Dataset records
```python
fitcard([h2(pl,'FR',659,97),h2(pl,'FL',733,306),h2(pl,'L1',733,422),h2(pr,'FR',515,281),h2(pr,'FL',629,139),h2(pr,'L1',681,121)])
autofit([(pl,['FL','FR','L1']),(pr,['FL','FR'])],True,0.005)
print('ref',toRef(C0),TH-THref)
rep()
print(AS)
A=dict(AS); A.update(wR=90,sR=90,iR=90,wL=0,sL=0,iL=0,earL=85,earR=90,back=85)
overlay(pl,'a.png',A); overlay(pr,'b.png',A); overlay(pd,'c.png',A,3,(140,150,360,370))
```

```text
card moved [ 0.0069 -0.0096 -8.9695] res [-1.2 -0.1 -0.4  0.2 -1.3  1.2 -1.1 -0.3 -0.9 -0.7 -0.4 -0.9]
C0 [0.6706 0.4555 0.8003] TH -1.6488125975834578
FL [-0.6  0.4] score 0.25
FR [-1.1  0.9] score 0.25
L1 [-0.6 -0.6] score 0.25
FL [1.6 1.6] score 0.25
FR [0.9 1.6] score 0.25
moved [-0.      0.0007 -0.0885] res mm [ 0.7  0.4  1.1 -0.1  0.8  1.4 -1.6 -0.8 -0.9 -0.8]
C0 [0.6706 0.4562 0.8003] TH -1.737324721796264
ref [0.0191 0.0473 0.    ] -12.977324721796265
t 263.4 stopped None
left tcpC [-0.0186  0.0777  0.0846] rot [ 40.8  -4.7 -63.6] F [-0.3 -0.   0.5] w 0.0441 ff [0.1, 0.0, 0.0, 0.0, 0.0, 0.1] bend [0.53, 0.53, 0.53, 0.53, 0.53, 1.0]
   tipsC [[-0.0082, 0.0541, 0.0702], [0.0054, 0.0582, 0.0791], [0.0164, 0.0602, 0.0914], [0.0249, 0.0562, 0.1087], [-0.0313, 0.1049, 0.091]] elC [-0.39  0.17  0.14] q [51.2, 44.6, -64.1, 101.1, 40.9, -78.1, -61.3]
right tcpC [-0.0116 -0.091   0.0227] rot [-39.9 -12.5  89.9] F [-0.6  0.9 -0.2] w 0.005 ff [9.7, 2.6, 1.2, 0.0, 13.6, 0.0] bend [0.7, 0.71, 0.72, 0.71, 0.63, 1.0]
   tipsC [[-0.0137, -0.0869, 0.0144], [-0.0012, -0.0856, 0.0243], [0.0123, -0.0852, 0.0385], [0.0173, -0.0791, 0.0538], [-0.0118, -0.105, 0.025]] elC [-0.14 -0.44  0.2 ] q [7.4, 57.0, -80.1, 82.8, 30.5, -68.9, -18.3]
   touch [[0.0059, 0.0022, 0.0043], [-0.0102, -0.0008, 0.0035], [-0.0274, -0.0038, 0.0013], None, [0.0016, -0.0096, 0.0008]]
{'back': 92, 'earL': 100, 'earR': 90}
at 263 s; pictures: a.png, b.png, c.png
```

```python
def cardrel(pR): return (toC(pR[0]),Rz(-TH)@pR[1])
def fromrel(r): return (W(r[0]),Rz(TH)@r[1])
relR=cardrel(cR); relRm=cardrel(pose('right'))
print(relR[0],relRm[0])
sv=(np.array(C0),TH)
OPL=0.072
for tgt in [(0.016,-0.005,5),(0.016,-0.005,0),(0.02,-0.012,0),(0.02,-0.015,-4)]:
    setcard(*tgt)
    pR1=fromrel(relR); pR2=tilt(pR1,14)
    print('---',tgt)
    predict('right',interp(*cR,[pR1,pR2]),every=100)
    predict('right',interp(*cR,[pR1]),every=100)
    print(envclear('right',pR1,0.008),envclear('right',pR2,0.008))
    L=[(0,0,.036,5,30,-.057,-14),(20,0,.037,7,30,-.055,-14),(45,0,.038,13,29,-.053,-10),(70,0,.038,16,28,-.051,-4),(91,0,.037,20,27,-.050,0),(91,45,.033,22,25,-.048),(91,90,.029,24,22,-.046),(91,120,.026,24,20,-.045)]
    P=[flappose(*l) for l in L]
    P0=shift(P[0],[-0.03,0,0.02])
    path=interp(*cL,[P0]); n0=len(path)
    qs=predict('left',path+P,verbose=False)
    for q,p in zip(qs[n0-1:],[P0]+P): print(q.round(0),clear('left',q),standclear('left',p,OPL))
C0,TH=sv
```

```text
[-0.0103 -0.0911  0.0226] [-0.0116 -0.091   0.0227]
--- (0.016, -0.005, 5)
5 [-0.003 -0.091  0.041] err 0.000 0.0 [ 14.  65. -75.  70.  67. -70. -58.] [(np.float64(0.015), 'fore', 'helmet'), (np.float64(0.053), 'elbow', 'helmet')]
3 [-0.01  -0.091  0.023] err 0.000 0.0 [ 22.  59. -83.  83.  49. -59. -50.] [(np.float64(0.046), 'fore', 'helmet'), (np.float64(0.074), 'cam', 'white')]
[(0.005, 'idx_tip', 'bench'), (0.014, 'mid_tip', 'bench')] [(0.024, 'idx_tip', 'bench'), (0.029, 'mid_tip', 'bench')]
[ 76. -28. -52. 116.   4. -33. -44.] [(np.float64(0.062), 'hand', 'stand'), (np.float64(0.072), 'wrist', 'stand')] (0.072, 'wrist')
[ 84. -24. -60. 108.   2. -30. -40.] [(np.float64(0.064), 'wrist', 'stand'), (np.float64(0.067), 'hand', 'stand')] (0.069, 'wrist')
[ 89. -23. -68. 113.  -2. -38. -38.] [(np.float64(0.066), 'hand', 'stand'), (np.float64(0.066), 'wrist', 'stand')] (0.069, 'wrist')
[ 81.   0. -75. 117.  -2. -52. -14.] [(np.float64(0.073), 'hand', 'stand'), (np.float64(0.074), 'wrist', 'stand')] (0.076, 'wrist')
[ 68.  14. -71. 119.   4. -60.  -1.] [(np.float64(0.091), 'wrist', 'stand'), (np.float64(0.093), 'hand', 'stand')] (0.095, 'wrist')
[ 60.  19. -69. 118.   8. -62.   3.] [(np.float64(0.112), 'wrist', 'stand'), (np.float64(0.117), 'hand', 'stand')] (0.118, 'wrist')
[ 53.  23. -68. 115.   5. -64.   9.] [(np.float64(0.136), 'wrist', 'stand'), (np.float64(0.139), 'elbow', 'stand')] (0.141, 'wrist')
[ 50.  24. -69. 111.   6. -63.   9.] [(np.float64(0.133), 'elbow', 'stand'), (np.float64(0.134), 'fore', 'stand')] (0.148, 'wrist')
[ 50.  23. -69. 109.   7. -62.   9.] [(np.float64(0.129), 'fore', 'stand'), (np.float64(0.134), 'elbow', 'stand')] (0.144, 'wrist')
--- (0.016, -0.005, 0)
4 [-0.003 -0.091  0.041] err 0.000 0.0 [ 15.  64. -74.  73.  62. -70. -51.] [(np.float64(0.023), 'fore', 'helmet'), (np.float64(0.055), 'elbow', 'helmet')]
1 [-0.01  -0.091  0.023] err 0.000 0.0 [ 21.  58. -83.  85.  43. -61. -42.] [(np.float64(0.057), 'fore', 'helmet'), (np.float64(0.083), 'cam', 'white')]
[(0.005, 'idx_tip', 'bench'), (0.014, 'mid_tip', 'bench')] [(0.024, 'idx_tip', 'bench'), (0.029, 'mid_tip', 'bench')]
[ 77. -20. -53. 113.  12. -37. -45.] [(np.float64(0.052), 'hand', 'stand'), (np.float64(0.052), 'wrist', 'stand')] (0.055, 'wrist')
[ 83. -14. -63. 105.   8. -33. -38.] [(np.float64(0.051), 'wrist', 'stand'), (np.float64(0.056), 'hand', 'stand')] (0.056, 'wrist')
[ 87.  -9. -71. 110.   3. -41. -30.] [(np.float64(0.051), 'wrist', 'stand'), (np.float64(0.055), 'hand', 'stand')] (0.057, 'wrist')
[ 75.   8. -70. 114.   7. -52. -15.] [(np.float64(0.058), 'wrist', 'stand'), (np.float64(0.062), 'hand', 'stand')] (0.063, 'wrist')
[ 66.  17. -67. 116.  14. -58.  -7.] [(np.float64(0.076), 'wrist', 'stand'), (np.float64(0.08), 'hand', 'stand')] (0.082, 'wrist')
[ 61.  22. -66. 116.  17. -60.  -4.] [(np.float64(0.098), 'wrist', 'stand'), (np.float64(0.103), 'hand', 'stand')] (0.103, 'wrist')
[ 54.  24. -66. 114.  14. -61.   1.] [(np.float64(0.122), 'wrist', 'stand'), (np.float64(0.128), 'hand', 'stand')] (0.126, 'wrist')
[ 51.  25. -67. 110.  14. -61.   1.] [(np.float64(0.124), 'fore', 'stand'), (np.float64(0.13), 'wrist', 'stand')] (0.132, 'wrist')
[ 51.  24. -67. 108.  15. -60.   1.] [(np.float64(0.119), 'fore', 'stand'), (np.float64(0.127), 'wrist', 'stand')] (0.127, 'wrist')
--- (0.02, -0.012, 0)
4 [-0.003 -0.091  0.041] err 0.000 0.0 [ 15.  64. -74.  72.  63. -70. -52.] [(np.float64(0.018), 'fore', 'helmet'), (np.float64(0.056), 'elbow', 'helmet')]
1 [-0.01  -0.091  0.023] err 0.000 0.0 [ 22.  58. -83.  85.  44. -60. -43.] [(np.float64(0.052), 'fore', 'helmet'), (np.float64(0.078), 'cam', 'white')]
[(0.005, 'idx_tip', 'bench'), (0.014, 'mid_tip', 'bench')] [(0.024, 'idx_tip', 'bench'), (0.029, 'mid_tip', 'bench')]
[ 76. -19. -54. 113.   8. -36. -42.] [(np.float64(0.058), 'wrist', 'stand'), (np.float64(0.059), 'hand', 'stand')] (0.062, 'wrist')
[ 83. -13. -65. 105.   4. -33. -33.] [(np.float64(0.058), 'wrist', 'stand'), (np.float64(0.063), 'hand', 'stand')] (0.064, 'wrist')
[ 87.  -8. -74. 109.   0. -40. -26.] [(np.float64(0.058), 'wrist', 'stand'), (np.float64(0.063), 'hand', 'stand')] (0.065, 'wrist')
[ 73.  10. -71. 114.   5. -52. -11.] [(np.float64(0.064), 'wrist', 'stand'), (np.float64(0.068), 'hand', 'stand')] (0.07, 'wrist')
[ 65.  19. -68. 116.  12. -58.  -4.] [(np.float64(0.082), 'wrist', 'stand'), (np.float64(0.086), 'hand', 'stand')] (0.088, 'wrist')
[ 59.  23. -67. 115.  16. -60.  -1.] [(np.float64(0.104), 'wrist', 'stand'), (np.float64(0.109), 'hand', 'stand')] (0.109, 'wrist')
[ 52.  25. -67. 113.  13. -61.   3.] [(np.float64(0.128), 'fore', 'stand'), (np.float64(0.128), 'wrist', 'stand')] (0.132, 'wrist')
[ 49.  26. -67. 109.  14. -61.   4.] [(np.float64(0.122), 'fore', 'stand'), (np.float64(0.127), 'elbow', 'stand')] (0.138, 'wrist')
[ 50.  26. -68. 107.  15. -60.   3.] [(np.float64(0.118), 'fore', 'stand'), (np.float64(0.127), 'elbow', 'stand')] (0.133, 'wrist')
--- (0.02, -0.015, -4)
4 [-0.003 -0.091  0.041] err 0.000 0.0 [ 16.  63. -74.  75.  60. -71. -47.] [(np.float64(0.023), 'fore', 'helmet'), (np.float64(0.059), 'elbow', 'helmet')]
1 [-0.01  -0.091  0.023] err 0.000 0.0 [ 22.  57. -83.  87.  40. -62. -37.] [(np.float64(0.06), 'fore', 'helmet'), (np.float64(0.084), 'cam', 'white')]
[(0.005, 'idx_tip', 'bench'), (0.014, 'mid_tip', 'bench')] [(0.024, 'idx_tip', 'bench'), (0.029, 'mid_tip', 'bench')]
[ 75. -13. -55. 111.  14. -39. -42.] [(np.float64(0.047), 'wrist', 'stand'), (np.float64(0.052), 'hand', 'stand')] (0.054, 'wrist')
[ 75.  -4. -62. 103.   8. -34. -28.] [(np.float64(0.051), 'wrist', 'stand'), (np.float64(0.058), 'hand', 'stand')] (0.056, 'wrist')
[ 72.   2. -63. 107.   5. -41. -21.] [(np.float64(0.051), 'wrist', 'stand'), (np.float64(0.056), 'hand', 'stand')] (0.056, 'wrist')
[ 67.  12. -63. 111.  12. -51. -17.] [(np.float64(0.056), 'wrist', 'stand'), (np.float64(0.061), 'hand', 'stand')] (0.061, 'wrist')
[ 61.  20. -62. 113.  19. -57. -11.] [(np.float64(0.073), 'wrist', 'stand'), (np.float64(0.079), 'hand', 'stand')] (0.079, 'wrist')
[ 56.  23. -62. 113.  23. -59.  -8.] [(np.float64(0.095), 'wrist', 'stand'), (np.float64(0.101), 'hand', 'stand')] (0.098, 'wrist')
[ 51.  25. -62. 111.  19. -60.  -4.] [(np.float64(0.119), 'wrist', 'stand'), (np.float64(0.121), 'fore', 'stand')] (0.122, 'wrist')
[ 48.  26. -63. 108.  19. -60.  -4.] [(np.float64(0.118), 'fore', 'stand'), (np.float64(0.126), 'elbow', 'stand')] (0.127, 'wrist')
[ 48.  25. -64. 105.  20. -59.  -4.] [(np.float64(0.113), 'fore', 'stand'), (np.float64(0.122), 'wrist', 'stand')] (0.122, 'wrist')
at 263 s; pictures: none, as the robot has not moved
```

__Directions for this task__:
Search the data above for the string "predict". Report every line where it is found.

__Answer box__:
    predict('right',interp(*cR,[pR1,pR2]),every=100)
    predict('right',interp(*cR,[pR1]),every=100)
    qs=predict('left',path+P,verbose=False)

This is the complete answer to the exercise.